Monday 22 August 2011

Electoral Reform Society

In the Electoral Reform Society's election for its own council, which in these post-referendum circumstances is a dramatic one with 53 candidates and a fight of reformers versus STV purists, there are 2 candidates who have a writing involvement in some political media and who have ignored the court change. Jonathan Bartley and James Gray.

This is not to say that the other candidates all support the court change. These 2 had significant media connections to prompt telling them about it, and asking them:

"So as an indication of your standards towards democracy, are you in favour of the following "court change" being made publicly known and the media silence on it stopped and overturned?"

and "Remember of direct ERS relevance, that your position on the court change is your position on any legal issue around an election's fair conduct too." Which means the potentially difficult position they put the ERS in if they get elected and continue not to take any position on the court change.
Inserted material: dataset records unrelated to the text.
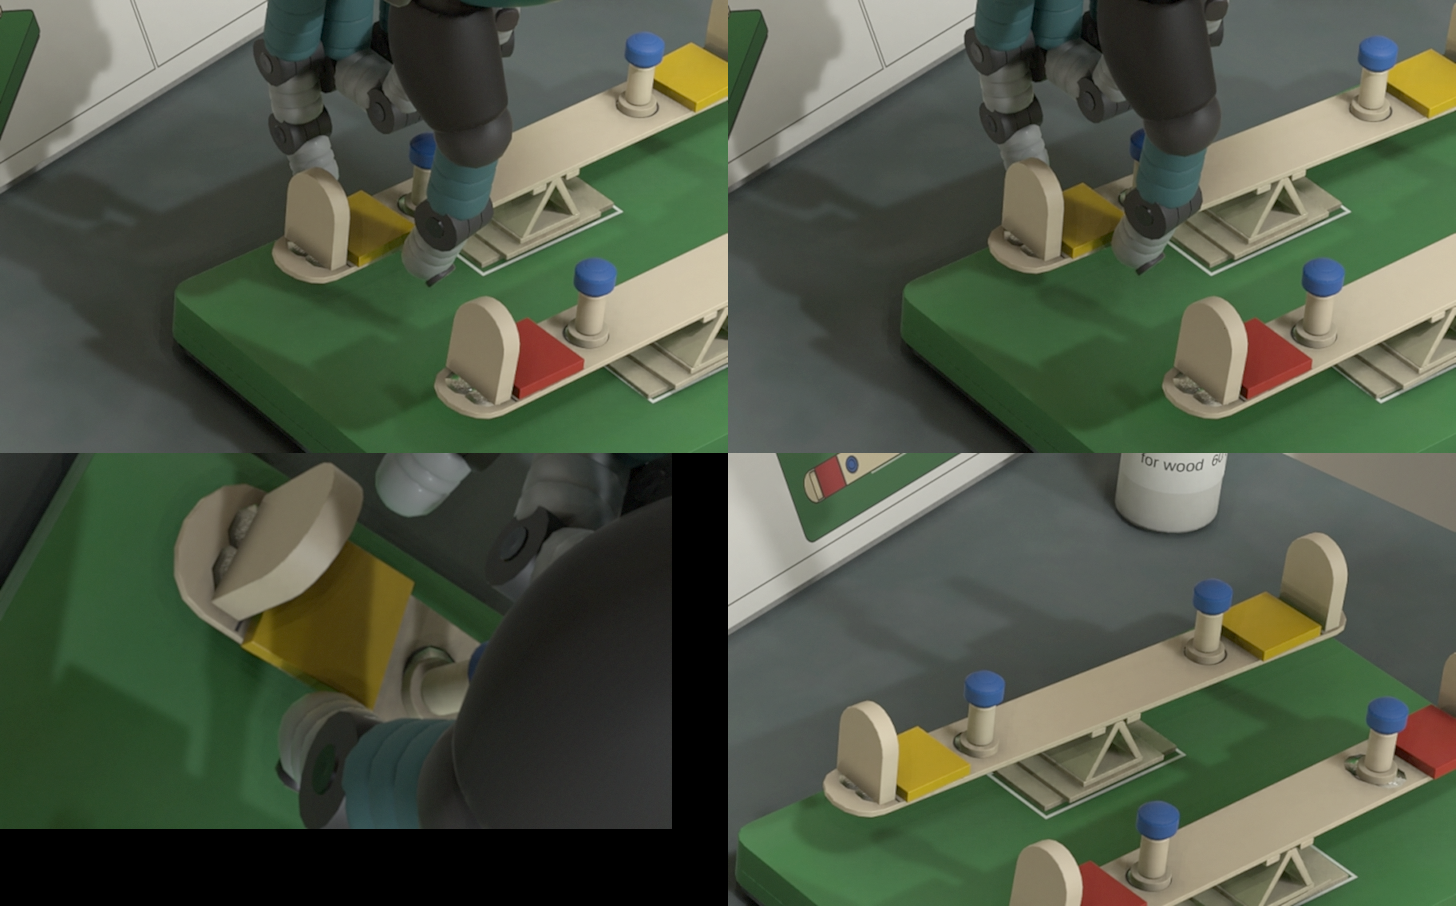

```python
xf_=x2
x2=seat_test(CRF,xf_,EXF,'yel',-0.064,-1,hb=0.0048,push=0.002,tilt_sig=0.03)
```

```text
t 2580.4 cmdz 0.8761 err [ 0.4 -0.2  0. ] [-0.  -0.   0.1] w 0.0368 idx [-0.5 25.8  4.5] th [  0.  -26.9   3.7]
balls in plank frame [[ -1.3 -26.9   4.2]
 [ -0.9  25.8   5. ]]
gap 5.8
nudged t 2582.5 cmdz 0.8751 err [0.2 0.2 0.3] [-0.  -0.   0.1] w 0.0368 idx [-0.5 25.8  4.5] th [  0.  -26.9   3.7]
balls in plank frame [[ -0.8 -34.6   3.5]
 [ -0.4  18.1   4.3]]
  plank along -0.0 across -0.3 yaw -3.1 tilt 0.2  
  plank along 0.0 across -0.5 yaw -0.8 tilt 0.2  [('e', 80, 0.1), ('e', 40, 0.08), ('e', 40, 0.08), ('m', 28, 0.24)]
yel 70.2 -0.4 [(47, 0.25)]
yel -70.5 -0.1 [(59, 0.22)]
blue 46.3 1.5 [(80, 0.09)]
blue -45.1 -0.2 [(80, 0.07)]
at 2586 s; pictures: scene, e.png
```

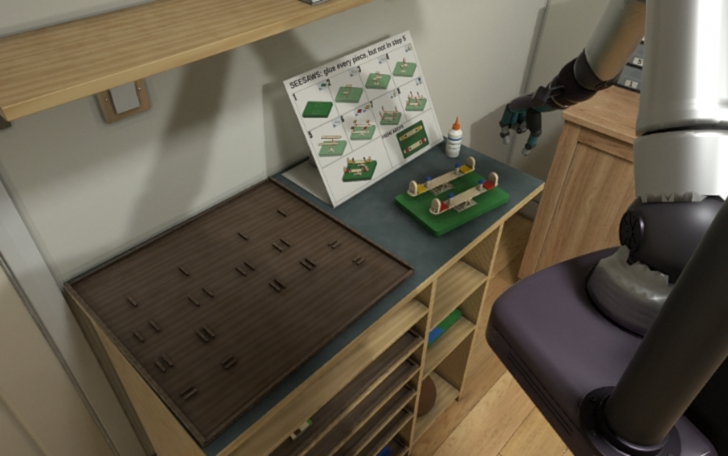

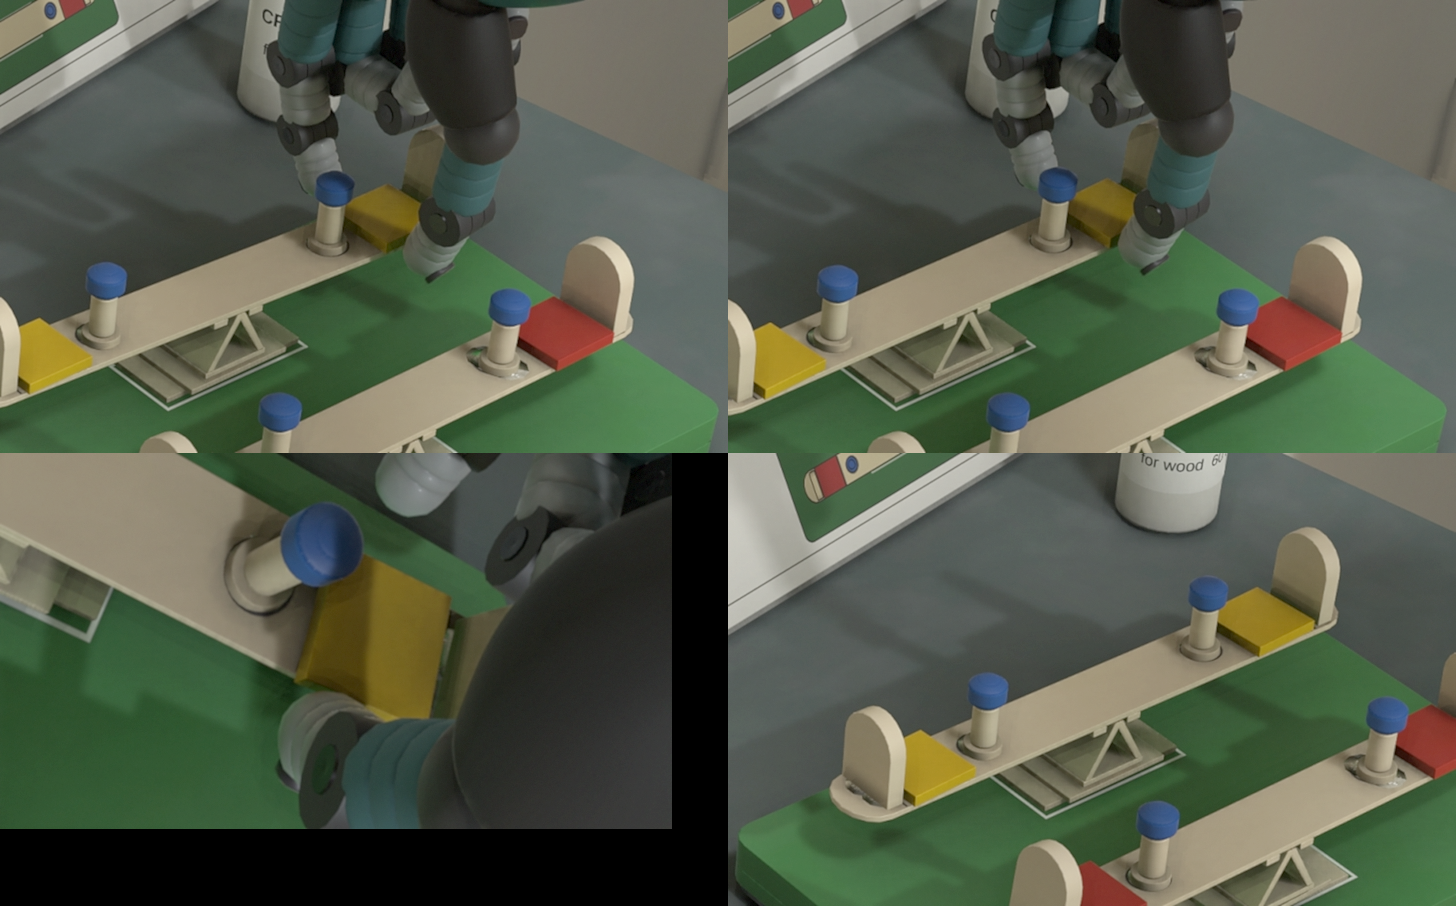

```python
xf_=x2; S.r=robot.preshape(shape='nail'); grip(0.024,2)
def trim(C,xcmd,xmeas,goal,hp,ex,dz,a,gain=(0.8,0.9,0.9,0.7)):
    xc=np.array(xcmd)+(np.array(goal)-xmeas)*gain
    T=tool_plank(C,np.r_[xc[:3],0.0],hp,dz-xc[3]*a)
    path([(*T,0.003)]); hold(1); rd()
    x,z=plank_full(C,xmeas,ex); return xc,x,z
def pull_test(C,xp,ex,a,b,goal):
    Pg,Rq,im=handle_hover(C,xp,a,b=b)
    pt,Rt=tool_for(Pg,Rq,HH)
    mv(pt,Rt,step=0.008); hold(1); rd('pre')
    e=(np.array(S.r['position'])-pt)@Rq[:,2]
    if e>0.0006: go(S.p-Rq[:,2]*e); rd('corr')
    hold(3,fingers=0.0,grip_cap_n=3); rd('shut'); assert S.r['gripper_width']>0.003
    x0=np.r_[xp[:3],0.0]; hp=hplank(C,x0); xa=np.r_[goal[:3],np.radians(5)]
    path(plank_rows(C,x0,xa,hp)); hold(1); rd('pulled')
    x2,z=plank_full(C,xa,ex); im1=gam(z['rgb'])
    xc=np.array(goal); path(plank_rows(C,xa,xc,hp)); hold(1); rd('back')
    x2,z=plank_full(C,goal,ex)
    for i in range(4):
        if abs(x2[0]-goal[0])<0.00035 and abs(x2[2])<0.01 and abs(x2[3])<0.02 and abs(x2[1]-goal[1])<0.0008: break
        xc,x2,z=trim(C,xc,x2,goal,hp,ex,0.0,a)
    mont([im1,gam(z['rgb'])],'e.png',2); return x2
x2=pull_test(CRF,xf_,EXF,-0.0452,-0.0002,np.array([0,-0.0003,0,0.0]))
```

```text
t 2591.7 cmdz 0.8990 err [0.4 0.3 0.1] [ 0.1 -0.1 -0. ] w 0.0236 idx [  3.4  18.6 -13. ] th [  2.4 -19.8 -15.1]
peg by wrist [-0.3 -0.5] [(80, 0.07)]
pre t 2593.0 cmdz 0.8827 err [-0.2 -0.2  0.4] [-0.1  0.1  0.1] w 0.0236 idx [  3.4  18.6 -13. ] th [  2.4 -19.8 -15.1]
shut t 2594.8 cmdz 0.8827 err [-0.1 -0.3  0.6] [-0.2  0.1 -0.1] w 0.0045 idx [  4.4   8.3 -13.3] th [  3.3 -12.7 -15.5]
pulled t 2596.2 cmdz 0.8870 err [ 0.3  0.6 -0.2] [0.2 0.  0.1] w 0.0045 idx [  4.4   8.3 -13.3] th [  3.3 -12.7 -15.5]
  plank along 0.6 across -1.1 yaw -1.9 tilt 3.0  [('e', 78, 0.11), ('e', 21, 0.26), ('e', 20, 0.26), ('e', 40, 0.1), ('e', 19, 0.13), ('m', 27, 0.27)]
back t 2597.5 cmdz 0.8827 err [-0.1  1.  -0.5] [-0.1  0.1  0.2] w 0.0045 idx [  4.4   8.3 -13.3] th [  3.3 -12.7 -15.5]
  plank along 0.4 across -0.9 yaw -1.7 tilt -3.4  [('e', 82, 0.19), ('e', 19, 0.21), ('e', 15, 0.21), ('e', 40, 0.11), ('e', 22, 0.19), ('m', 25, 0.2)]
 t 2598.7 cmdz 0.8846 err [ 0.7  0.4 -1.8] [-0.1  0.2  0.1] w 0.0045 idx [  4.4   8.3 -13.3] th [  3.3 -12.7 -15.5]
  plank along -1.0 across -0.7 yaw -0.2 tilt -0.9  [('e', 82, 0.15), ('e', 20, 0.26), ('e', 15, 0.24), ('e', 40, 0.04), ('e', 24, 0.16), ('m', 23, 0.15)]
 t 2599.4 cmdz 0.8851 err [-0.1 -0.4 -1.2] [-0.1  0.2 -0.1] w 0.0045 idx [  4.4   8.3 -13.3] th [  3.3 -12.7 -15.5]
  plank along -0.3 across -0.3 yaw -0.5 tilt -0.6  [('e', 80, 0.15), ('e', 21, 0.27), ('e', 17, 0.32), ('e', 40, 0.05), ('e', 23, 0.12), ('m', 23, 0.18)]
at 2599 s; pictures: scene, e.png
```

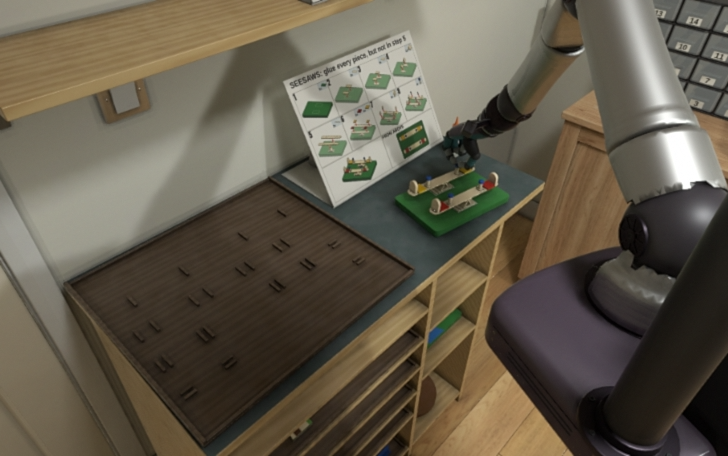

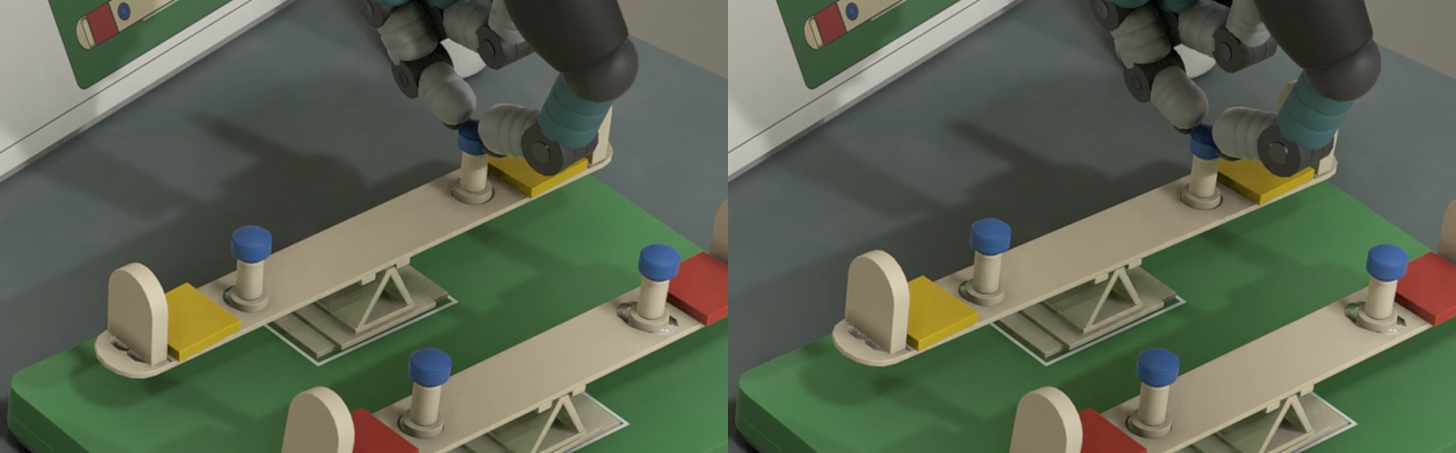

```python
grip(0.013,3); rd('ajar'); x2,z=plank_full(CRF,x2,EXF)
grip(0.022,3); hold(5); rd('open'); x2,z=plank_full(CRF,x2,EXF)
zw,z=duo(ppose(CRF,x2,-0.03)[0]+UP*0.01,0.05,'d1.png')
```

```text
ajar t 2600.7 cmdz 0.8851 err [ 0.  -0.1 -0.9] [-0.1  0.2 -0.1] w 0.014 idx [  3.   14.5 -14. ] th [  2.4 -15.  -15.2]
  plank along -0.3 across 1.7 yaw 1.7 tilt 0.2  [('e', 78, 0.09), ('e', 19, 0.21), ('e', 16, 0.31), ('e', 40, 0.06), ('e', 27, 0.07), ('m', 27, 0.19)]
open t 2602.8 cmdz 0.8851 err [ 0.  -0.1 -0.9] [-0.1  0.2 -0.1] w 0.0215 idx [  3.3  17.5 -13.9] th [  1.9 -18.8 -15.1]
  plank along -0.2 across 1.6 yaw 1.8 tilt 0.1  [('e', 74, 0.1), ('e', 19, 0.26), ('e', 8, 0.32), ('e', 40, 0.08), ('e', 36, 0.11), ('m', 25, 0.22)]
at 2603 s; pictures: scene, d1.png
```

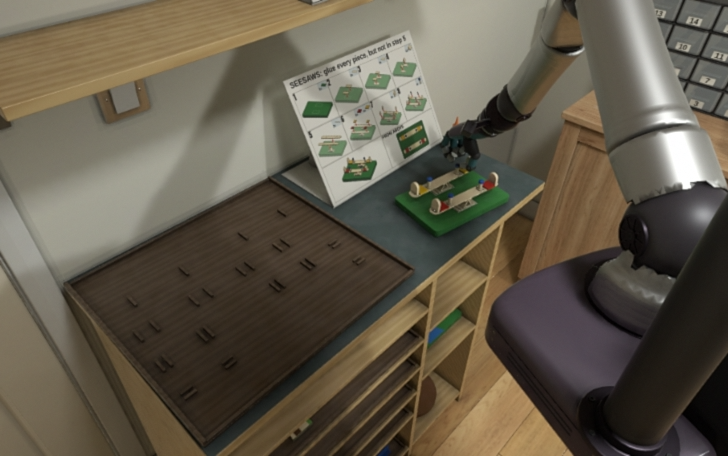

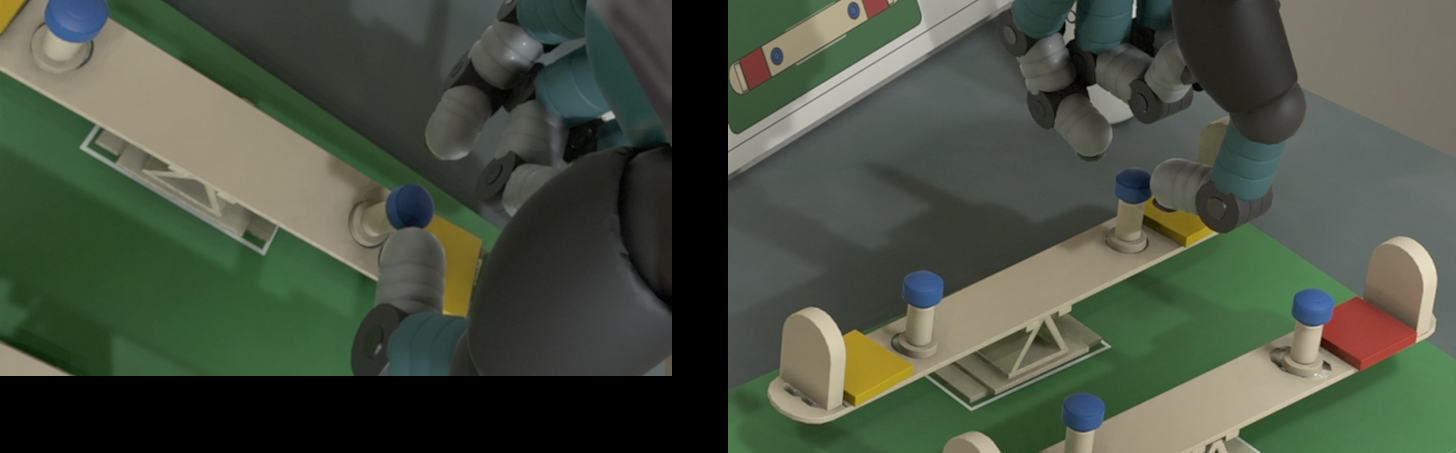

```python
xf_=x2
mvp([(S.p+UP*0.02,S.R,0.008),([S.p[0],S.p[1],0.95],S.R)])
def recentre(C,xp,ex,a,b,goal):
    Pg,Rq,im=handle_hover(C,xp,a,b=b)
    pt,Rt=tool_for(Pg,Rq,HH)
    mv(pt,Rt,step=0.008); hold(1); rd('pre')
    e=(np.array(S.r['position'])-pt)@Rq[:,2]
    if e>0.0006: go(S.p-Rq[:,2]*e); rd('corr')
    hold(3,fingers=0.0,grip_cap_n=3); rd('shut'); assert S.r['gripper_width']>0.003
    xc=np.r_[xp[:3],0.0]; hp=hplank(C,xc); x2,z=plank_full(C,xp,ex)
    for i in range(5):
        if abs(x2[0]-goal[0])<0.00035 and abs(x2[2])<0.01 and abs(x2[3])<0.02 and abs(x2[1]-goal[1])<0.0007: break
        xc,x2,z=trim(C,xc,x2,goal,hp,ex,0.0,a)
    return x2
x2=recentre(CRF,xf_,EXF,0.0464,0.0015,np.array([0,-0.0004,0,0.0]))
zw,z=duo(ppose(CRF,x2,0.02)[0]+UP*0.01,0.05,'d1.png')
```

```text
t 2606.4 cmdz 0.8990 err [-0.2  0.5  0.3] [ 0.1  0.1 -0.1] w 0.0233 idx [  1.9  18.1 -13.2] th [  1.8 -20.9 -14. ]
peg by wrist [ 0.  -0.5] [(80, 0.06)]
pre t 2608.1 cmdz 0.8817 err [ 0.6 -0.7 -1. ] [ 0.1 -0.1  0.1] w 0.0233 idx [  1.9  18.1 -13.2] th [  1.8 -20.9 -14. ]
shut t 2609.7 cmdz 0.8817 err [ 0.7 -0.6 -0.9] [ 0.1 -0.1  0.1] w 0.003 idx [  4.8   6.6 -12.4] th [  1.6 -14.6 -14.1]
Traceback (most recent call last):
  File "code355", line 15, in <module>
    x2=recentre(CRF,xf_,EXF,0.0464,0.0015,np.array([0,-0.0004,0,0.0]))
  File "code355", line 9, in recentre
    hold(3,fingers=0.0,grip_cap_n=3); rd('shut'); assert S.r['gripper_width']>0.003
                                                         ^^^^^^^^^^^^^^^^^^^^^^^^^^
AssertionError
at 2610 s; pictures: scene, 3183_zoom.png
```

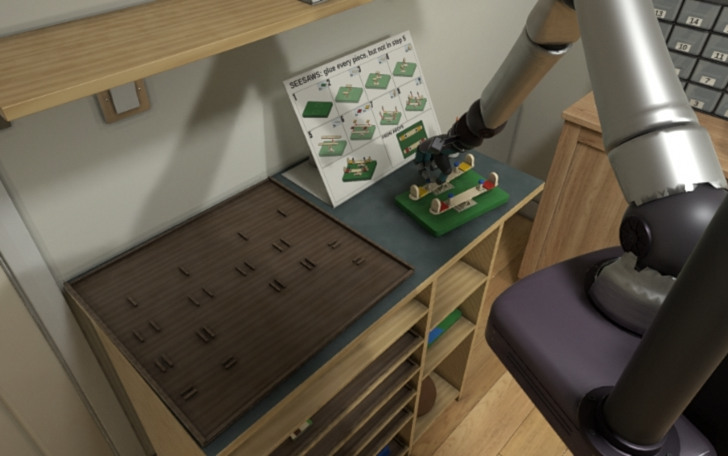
The ERS's own election is hardly a good experience of its favourite system STV either. There are 53 candidates for 15 places, so that in any fair system you would have 15 votes, and there is one organised slate of reformers standing consisting of 15 names, while another more radical slate of 2 also endorse the 15. In STV, slates or parties are not distinguished into separate lists on the ballot paper, you are just wading through all these 53 names. But the worst feature of STV is it only gives you one vote, that's what "single" means, in electing multiple winners. A big voter disempowerment, you don't get your whole say over the result. It's absurd that such a mean system is the trendy favourite for fashionable reform groupies who don't actually study systems' merits. It means allies, including the majority of the names in the 15 name slate, are fighting each other by each appealing for your first pref vote for themself instead of their colleagues. They know they can't say it will be okay so long they are in your top 15 votes. In fact, all the prefs you cast beyond the first 3 or so are unlikely ever to be counted, all the way down to 53. Only very high prefs, much higher than the number of winners, are any use to any candidate.

ERS is clangingly showing why the faction moving an amendment at its AGM to change away from its long standing fixity on supporting only STV, are right.